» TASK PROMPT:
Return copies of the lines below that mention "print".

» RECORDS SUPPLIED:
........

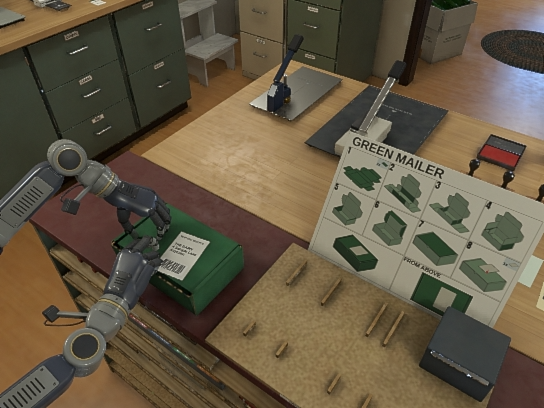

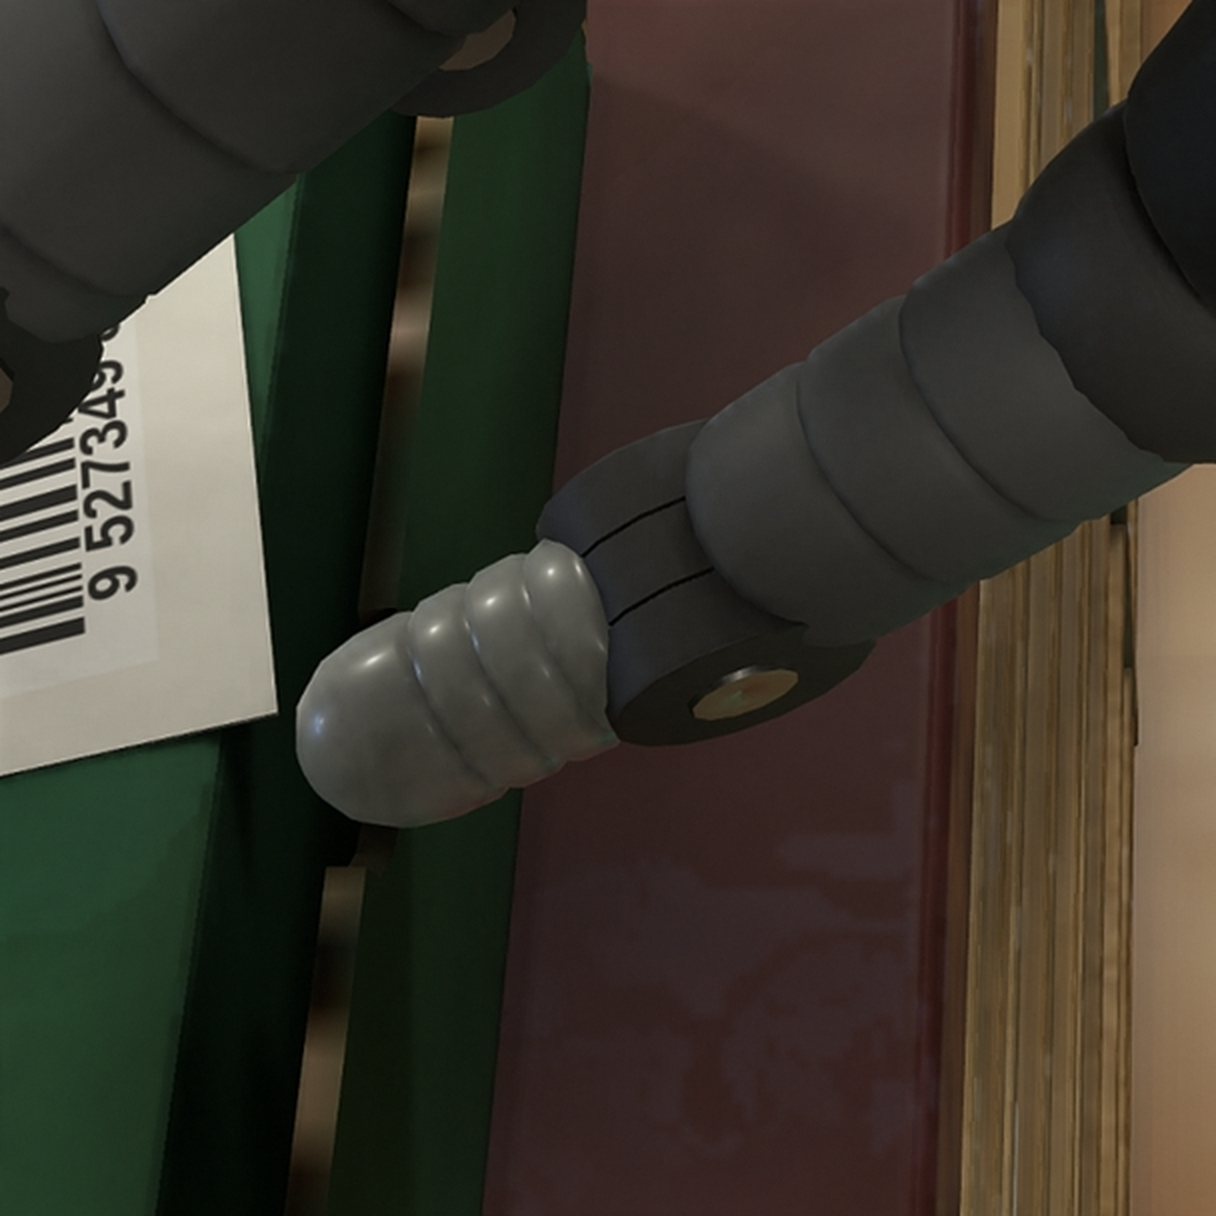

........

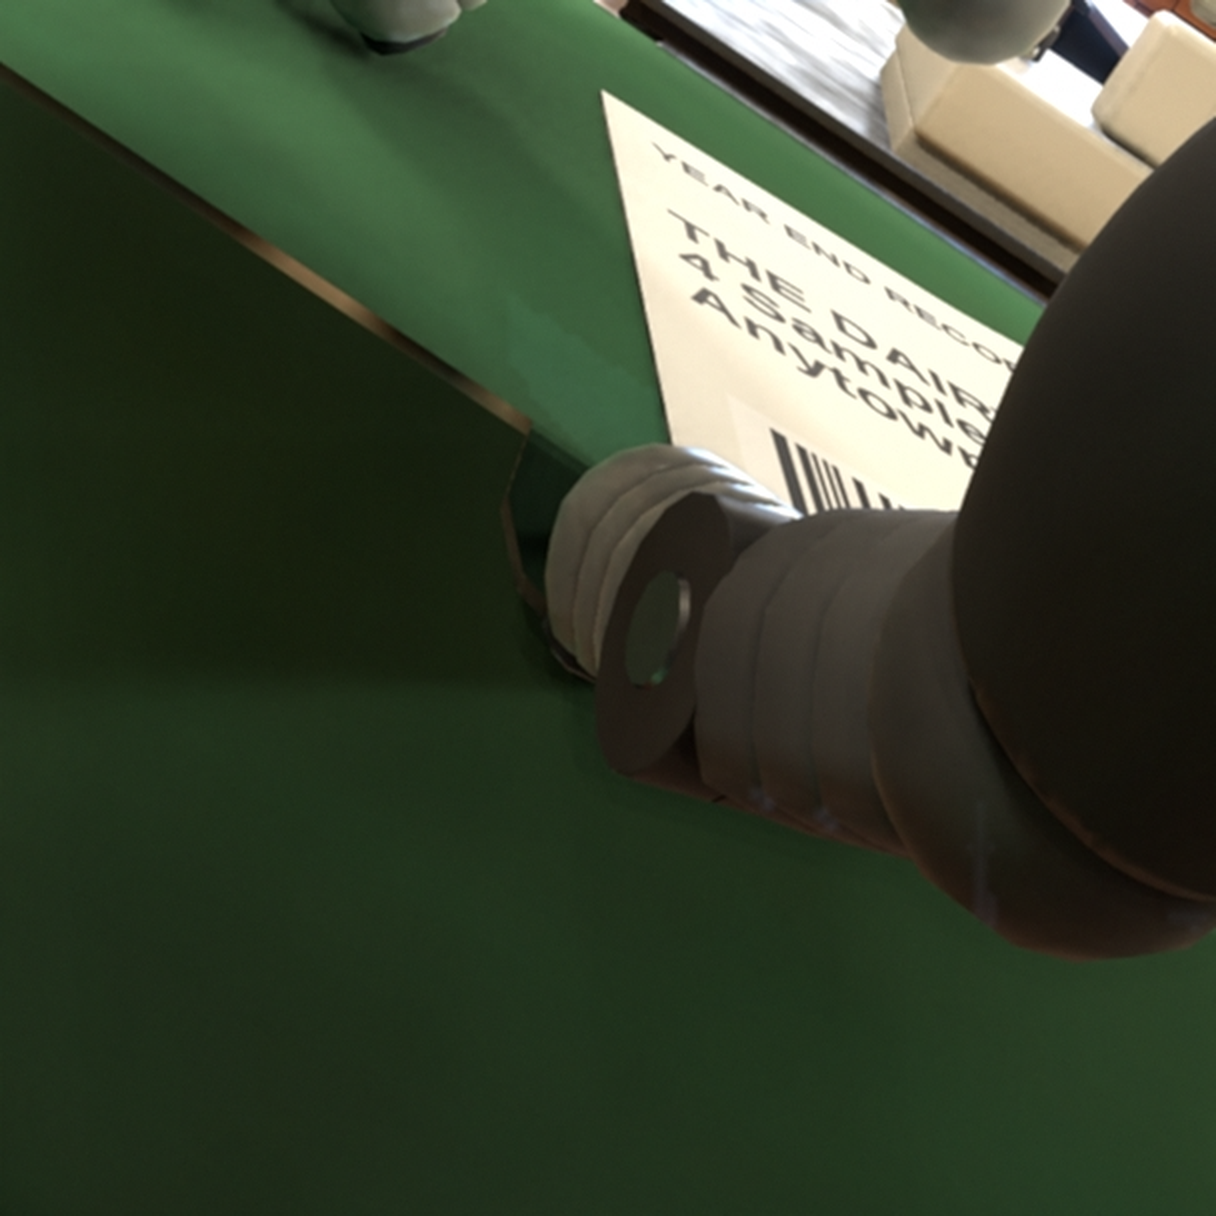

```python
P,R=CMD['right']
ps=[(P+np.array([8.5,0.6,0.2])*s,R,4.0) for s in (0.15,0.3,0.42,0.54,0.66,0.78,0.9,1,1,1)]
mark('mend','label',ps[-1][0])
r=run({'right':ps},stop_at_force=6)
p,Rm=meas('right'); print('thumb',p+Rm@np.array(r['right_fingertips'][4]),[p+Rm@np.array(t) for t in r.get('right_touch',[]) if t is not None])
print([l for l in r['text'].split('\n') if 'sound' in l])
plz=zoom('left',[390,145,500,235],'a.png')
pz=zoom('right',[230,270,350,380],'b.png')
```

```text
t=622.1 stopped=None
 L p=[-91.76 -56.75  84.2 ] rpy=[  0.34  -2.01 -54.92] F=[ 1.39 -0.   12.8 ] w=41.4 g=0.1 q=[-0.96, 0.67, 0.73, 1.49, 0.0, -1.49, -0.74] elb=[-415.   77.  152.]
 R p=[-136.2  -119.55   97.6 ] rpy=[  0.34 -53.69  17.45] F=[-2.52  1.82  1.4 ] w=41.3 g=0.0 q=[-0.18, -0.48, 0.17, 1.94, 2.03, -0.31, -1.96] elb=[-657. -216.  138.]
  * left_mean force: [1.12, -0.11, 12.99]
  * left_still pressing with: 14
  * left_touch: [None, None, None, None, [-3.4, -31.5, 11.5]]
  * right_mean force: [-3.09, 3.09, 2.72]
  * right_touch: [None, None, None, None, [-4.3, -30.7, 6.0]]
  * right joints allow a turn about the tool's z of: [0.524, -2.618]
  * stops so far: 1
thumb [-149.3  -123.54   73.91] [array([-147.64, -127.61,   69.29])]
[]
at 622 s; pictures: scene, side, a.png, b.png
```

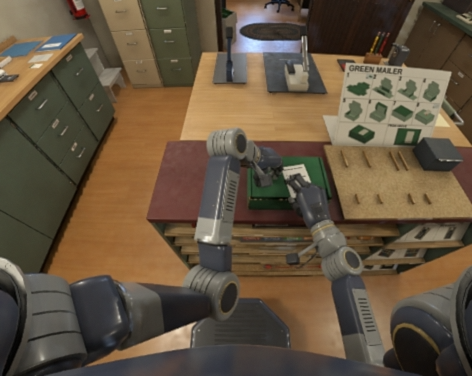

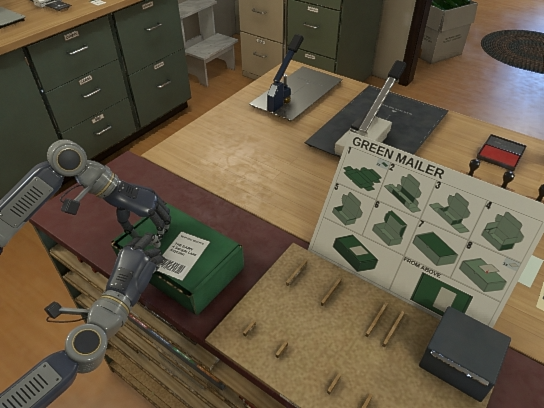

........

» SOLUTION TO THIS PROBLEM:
p,Rm=meas('right'); print('thumb',p+Rm@np.array(r['right_fingertips'][4]),[p+Rm@np.array(t) for t in r.get('right_touch',[]) if t is not None])
print([l for l in r['text'].split('\n') if 'sound' in l])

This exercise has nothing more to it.